This article describes and evaluates an Organic Rankine Cycle (ORC) for waste heat recovery system both theoretically as well as experimentally. Based on the thermodynamic analysis of the exhaust gas temperature identified at different locations of the exhaust manifold of an engine, the double-pipe, internally–externally protruded, finned counter flow heat exchanger was innovatively designed and installed in diesel engine for exhaust waste heat recovery (WHR). The tests were conducted to find the performance of heat recovery system by varying the fin geometries of the heat exchanger. The effect of heat exchanger on emission parameters is investigated and presented in this work. The experimental results demonstrated that the amount of heat transfer rate, the effectiveness of heat exchange rand the brake thermal efficiency improved with an increase in length and number of the fins. A significant reduction was observed in all major emissions after the implementation of catalytic-coated, protracted finned counter flow heat exchanger.
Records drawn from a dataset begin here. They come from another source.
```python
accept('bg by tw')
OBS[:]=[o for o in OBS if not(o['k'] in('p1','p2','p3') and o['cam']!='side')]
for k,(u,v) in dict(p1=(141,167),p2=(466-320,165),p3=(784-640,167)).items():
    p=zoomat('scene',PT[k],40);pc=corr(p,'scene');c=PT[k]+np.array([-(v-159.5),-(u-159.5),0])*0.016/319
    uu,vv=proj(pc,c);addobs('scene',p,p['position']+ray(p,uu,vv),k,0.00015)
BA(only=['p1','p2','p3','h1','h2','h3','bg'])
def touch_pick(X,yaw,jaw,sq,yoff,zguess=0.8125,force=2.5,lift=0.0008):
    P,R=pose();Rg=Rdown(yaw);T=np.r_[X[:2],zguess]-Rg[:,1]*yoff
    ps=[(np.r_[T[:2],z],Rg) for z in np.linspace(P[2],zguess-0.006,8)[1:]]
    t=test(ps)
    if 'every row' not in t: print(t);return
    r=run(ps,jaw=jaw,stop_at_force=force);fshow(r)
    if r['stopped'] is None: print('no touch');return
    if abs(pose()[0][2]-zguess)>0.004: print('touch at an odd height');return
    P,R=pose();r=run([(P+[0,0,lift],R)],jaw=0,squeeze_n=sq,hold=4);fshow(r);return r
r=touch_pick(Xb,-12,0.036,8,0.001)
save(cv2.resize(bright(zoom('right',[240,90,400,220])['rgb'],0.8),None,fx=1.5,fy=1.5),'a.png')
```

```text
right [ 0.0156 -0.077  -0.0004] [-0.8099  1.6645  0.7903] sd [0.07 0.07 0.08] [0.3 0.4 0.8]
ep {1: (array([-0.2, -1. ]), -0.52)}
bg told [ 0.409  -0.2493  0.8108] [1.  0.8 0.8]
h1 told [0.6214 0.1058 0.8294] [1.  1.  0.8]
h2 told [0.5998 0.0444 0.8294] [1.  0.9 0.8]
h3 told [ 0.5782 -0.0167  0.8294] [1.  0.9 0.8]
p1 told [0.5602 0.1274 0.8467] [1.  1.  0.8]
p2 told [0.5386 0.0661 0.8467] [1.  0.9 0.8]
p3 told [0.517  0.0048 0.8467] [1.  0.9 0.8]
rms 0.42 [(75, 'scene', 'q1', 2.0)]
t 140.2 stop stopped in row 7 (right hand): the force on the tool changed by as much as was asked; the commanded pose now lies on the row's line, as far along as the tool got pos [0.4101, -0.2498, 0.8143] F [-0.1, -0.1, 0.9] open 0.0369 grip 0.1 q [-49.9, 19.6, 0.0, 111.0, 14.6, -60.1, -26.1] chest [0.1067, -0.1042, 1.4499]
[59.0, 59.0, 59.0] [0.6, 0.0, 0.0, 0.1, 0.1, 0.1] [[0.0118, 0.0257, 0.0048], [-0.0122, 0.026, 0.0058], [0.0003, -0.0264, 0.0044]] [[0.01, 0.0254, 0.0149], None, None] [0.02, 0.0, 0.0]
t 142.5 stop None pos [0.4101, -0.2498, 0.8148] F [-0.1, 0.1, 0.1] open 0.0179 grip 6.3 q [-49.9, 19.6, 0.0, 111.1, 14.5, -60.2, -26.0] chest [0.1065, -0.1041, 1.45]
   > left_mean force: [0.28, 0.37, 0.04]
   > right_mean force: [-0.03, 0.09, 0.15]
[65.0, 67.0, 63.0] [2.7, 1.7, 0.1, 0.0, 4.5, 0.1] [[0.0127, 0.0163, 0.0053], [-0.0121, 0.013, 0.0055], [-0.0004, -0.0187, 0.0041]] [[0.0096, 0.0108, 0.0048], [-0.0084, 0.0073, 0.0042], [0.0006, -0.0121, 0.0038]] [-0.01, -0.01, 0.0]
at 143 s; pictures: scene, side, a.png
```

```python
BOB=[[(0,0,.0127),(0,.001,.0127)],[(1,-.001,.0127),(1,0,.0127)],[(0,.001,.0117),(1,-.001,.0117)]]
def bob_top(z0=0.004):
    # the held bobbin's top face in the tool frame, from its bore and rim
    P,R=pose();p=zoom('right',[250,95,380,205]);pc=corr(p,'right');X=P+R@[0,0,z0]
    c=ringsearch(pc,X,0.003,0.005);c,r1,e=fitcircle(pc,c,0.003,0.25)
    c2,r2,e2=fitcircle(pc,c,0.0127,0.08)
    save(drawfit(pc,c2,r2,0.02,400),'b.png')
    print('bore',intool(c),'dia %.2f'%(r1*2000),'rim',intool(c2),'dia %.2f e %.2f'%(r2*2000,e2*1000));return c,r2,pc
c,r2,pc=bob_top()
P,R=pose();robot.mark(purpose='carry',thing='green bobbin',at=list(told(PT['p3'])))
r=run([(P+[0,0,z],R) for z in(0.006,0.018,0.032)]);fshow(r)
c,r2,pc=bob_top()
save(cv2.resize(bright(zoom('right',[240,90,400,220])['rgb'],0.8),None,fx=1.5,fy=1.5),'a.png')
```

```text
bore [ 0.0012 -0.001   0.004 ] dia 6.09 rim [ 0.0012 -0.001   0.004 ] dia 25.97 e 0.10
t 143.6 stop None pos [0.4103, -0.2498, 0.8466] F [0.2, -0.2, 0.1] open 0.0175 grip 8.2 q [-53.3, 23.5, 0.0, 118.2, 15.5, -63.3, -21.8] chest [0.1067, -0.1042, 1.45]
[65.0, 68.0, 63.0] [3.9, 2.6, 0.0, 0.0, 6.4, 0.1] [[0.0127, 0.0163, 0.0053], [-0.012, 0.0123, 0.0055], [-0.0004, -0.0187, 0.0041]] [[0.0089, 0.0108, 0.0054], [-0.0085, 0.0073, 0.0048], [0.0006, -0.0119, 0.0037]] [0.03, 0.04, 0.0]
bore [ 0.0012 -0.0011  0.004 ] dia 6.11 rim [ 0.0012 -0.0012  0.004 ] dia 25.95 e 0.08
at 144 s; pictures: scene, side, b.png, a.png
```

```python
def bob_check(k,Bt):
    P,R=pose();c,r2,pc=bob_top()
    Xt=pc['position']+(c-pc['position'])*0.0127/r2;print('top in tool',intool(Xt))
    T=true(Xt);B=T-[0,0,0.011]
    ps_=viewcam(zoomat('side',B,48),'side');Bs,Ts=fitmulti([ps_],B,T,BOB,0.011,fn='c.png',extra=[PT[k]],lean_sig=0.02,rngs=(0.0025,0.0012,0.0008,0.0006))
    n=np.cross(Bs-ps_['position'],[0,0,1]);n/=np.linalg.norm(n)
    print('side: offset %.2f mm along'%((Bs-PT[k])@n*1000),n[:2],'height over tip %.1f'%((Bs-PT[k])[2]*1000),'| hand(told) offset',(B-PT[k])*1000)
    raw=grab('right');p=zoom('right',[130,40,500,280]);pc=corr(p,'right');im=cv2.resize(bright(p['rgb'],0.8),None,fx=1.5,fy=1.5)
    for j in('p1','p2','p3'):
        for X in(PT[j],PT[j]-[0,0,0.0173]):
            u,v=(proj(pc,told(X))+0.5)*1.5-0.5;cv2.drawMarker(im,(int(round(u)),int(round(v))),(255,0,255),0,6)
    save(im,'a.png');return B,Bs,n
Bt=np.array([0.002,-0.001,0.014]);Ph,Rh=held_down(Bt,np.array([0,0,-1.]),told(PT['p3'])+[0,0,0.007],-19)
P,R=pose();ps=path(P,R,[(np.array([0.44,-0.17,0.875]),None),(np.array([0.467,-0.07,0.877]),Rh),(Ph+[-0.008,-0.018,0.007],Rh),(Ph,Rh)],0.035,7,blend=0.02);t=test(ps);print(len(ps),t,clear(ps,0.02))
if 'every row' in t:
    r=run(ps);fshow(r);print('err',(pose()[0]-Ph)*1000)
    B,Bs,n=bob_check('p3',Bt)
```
It also demonstrated the possibility of electric power production using steam turbo-electric-generator setup driven by the recovered exhaust heat energy.

Suggested Citation

  • Rajesh Ravi & Senthilkumar Pachamuthu, 2018. "Design and Development of Innovative Protracted-Finned Counter Flow Heat Exchanger (PFCHE) for an Engine WHR and Its Impact on Exhaust Emissions," Energies, MDPI, vol. 11(10), pages 1-19, October.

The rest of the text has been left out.